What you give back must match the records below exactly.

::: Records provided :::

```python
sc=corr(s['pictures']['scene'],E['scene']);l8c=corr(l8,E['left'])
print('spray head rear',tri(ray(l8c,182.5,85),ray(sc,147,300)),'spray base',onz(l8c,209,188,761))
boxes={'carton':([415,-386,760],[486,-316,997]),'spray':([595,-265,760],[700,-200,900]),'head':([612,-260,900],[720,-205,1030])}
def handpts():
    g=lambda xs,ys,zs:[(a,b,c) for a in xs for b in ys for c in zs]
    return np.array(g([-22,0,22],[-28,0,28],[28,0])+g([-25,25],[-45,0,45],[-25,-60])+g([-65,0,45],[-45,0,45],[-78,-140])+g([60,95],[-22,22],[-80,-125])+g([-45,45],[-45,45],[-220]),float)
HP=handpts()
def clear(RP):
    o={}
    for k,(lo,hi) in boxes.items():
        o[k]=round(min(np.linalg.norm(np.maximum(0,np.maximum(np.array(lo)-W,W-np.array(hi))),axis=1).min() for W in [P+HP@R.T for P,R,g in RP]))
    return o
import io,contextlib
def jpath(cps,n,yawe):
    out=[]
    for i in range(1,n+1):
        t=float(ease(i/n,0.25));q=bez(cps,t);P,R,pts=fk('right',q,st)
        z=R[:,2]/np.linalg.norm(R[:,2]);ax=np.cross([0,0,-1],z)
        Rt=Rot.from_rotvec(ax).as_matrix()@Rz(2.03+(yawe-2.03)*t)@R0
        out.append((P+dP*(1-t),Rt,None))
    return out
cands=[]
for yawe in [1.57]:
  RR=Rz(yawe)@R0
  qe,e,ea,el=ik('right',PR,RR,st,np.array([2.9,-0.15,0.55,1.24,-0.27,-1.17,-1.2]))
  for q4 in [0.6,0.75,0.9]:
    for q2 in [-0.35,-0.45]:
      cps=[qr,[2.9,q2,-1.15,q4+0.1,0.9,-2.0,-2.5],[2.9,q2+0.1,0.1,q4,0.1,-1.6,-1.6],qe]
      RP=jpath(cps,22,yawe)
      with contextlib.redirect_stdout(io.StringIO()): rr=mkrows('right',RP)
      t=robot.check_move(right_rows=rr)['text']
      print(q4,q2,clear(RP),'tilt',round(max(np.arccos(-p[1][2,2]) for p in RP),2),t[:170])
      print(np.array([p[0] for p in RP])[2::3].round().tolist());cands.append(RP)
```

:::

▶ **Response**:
```python
sc=corr(s['pictures']['scene'],E['scene']);l8c=corr(l8,E['left'])
print('spray head rear',tri(ray(l8c,182.5,85),ray(sc,147,300)),'spray base',onz(l8c,209,188,761))
boxes={'carton':([415,-386,760],[486,-316,997]),'spray':([595,-265,760],[700,-200,900]),'head':([612,-260,900],[720,-205,1030])}
def handpts():
    g=lambda xs,ys,zs:[(a,b,c) for a in xs for b in ys for c in zs]
    return np.array(g([-22,0,22],[-28,0,28],[28,0])+g([-25,25],[-45,0,45],[-25,-60])+g([-65,0,45],[-45,0,45],[-78,-140])+g([60,95],[-22,22],[-80,-125])+g([-45,45],[-45,45],[-220]),float)
HP=handpts()
def clear(RP):
    o={}
    for k,(lo,hi) in boxes.items():
        o[k]=round(min(np.linalg.norm(np.maximum(0,np.maximum(np.array(lo)-W,W-np.array(hi))),axis=1).min() for W in [P+HP@R.T for P,R,g in RP]))
    return o
import io,contextlib
def jpath(cps,n,yawe):
    out=[]
    for i in range(1,n+1):
        t=float(ease(i/n,0.25));q=bez(cps,t);P,R,pts=fk('right',q,st)
        z=R[:,2]/np.linalg.norm(R[:,2]);ax=np.cross([0,0,-1],z)
        Rt=Rot.from_rotvec(ax).as_matrix()@Rz(2.03+(yawe-2.03)*t)@R0
        out.append((P+dP*(1-t),Rt,None))
    return out
cands=[]
for yawe in [1.57]:
  RR=Rz(yawe)@R0
  qe,e,ea,el=ik('right',PR,RR,st,np.array([2.9,-0.15,0.55,1.24,-0.27,-1.17,-1.2]))
  for q4 in [0.6,0.75,0.9]:
    for q2 in [-0.35,-0.45]:
      cps=[qr,[2.9,q2,-1.15,q4+0.1,0.9,-2.0,-2.5],[2.9,q2+0.1,0.1,q4,0.1,-1.6,-1.6],qe]
      RP=jpath(cps,22,yawe)
      with contextlib.redirect_stdout(io.StringIO()): rr=mkrows('right',RP)
      t=robot.check_move(right_rows=rr)['text']
      print(q4,q2,clear(RP),'tilt',round(max(np.arccos(-p[1][2,2]) for p in RP),2),t[:170])
      print(np.array([p[0] for p in RP])[2::3].round().tolist());cands.append(RP)
```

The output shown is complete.